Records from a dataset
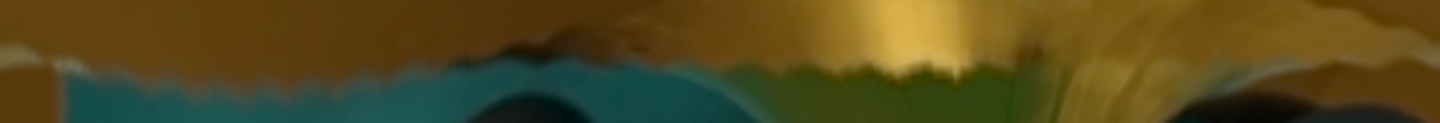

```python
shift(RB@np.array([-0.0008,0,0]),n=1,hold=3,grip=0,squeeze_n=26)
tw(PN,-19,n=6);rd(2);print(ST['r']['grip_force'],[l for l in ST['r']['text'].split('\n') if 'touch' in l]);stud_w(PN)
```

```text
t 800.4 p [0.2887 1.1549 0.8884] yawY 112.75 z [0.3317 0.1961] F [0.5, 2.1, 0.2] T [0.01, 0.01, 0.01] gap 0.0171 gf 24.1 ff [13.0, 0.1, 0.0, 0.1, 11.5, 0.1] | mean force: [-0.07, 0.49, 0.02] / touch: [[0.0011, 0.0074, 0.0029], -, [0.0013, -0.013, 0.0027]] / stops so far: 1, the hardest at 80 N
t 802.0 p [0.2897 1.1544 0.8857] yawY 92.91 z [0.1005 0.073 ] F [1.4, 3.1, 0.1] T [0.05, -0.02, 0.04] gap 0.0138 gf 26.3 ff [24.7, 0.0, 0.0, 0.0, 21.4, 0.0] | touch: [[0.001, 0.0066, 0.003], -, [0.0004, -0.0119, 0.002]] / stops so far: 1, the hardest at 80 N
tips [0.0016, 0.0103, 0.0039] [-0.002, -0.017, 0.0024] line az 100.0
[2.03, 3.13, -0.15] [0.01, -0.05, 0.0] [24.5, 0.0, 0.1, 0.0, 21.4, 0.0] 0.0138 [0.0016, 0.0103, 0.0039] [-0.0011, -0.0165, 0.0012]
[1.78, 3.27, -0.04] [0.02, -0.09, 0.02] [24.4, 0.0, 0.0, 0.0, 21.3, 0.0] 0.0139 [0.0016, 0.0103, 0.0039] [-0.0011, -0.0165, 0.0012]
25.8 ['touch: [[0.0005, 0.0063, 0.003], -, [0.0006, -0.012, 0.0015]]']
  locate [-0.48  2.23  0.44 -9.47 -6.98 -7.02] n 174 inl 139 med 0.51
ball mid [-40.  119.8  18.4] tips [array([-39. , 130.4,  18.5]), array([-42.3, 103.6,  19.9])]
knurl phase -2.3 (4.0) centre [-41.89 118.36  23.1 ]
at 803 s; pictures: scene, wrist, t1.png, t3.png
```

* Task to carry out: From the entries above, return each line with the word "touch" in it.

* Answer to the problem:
tw(PN,-19,n=6);rd(2);print(ST['r']['grip_force'],[l for l in ST['r']['text'].split('\n') if 'touch' in l]);stud_w(PN)
t 800.4 p [0.2887 1.1549 0.8884] yawY 112.75 z [0.3317 0.1961] F [0.5, 2.1, 0.2] T [0.01, 0.01, 0.01] gap 0.0171 gf 24.1 ff [13.0, 0.1, 0.0, 0.1, 11.5, 0.1] | mean force: [-0.07, 0.49, 0.02] / touch: [[0.0011, 0.0074, 0.0029], -, [0.0013, -0.013, 0.0027]] / stops so far: 1, the hardest at 80 N
t 802.0 p [0.2897 1.1544 0.8857] yawY 92.91 z [0.1005 0.073 ] F [1.4, 3.1, 0.1] T [0.05, -0.02, 0.04] gap 0.0138 gf 26.3 ff [24.7, 0.0, 0.0, 0.0, 21.4, 0.0] | touch: [[0.001, 0.0066, 0.003], -, [0.0004, -0.0119, 0.002]] / stops so far: 1, the hardest at 80 N
25.8 ['touch: [[0.0005, 0.0063, 0.003], -, [0.0006, -0.012, 0.0015]]']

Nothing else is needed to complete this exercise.